接種
一つ前の、補足にちょっと追加しました。
ちょっと退屈な説明回です。
ガラガラと走る馬車。
その馬車の中で、俺は話の続きを聞いていた。
鉄の掟。
勇者保護法とはきっとそのようなモノだろう。
召喚した勇者達を、貴族達がいい様に使わぬよう自らを戒める鉄の鎖。
だが300年という時がその鎖を錆腐らせたのか、馬車の中で知らされた情報は、鉄の掟が効果を失った結果だった。
王女アイリスが危惧していた、女性勇者の獲得に貴族が動くというモノだった。
ハーティ達が掴んでいる情報によると、今回の勇者言葉誘拐事件は、エウロス公爵家嫡男の仕業らしい。
エウロス公爵家嫡男が、椎名を唆して言葉を攫わせたのだと。
さすがにそれは強引過ぎるだろうと、俺はそう思ったのだが。
『あ~、私にも最近よくお誘いが来てる』と、勇者伊吹が言い出した。
彼女は同じ場所に長く居ると、何処からか貴族の使者らしき者がやってきて、我が領地にお越しくださいと、そう誘われたと話す。

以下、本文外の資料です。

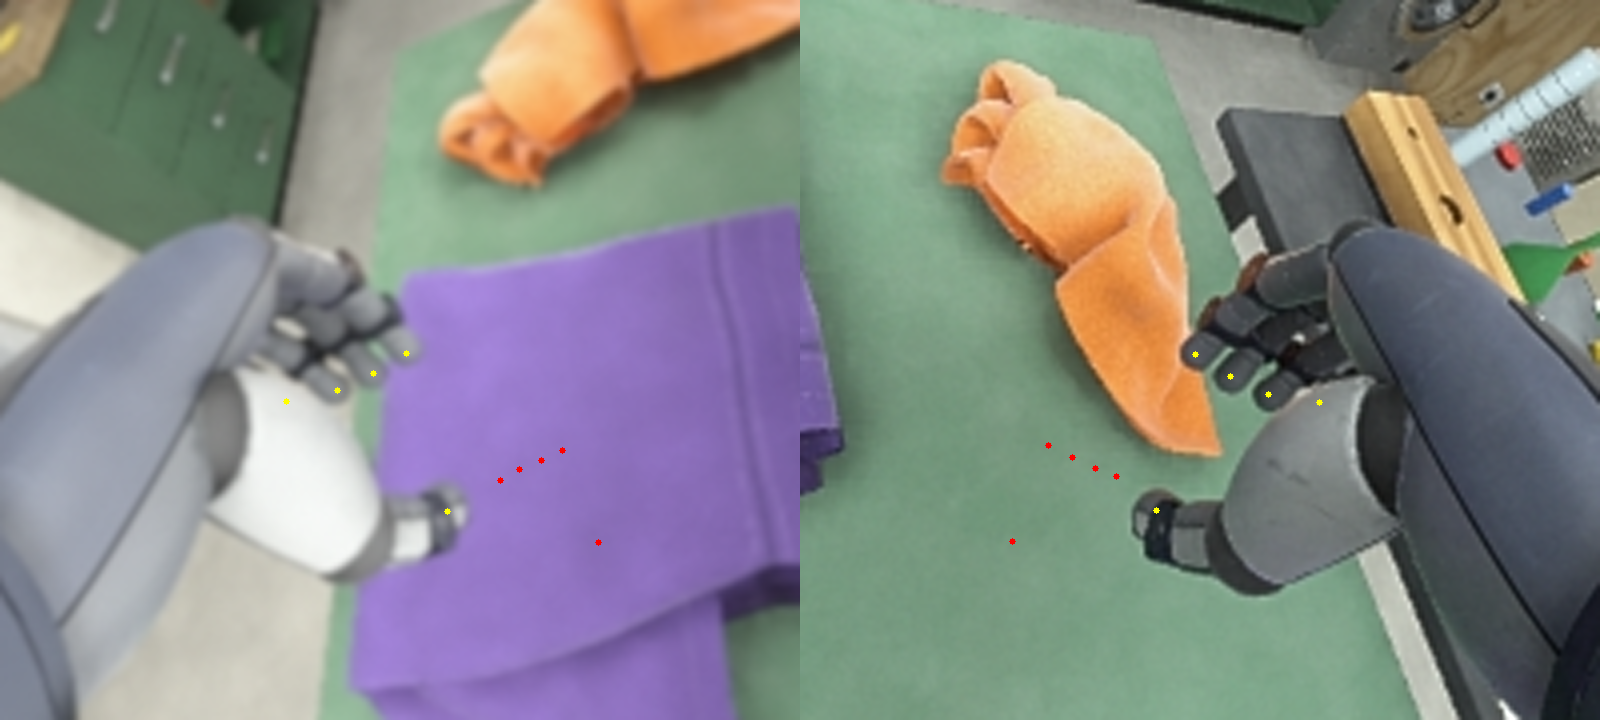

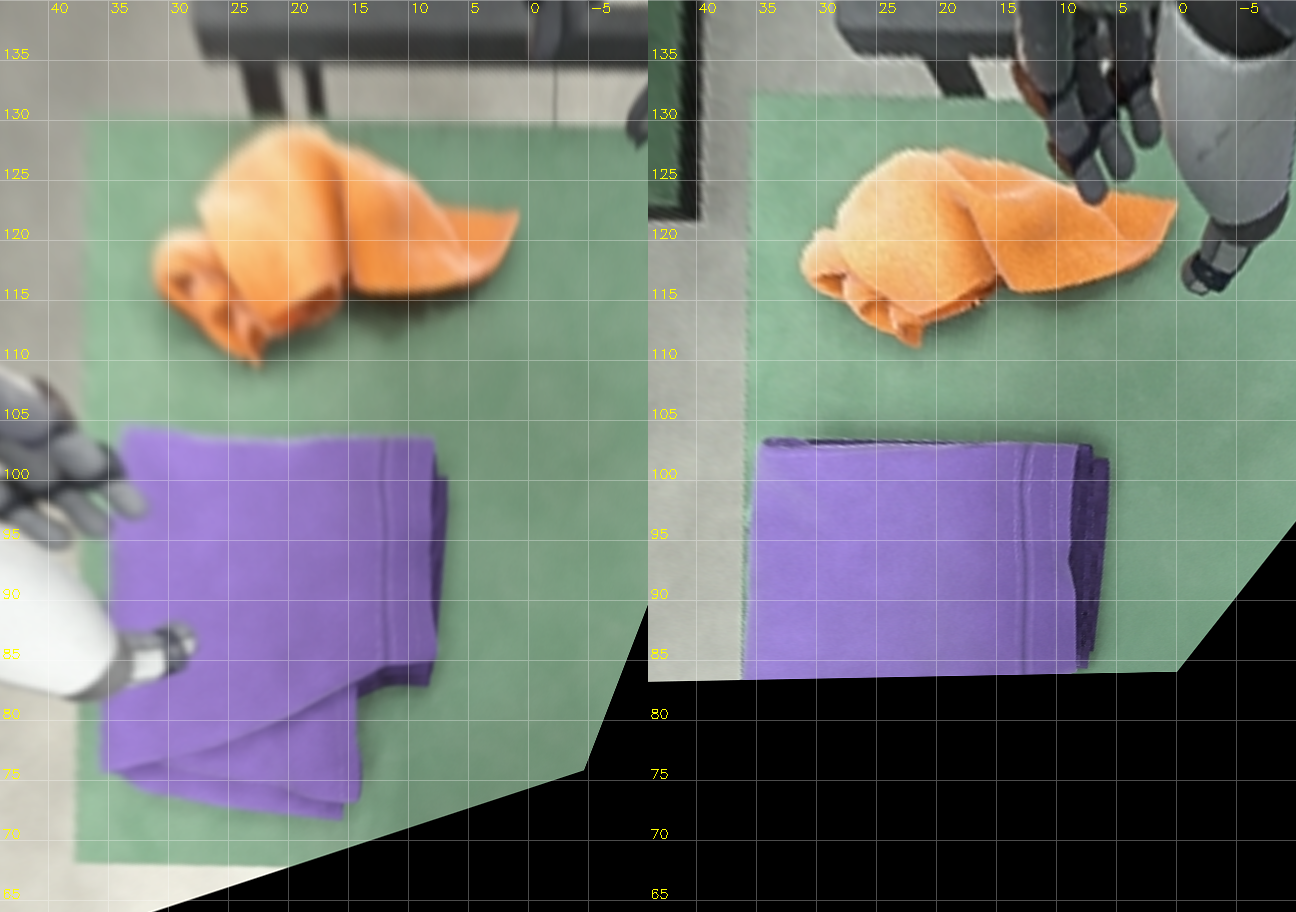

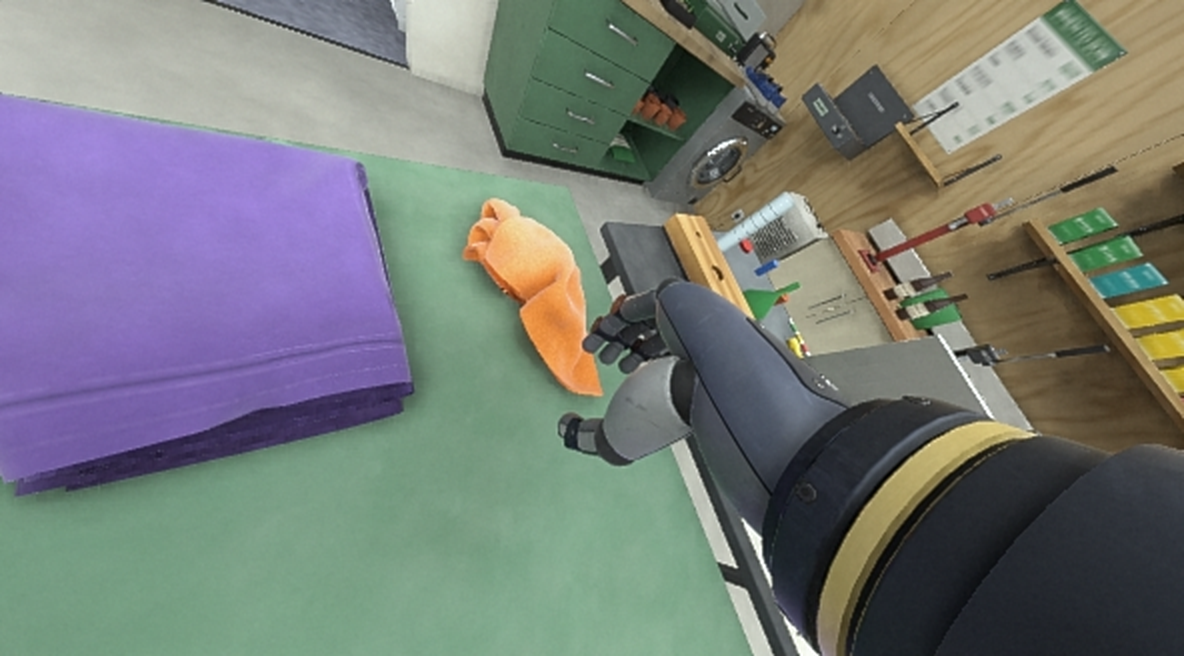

しかも、ノトス以外の全てが接触をして来たと情報を追加する。
今回の言葉を攫った件は、起こり得る可能性の一つだったと。
他の貴族達に比べると、かなり強引な手口だが。
ハーティ達は言葉が攫われた後、三雲組と伊吹組の全員でエウロスの街へと向かい、言葉を解放するように訴えたそうだ。
だが返って来た返事は、言葉と三雲は居ないと突っ返され、勇者の二人には会えずじまい。
それならばと、勇者伊吹が強引に乗り込もうとしたそうだが、その時は勇者椎名に阻まれ、中には入れなかったそうだ。
俺はその話を聞いていて、ふと疑問が浮かび、それを口にする。
「あれ? 何で詳しく分かったんだ? 言葉とは接触出来てないよな?」
先程のハーティ達の説明は、まるで現在の言葉達の状況が分かっているように感じた。
俺がその疑問を口にすると、ハーティが横にあった袋の中から、白い毛玉のようなモノを取り出した。
俺がその白い毛玉に注目すると、なんとその白い毛玉がもそもそと動き出す。
「――ッう、動いた!? ってコレ、あの竜か!」
「ああ、そうだよ。そしてヨウちゃんがメッセンジャーになってくれたのさ」
言葉の飼い竜? である白い毛玉は、ハーティ達の伝書竜となっていた。
白い毛玉のステルスモードとも言える、音を発しない状態であれば、容易にエウロス公爵家に出入りが出来るようで、この白い毛玉を使って連絡のやりとりを行っていたのだと言う。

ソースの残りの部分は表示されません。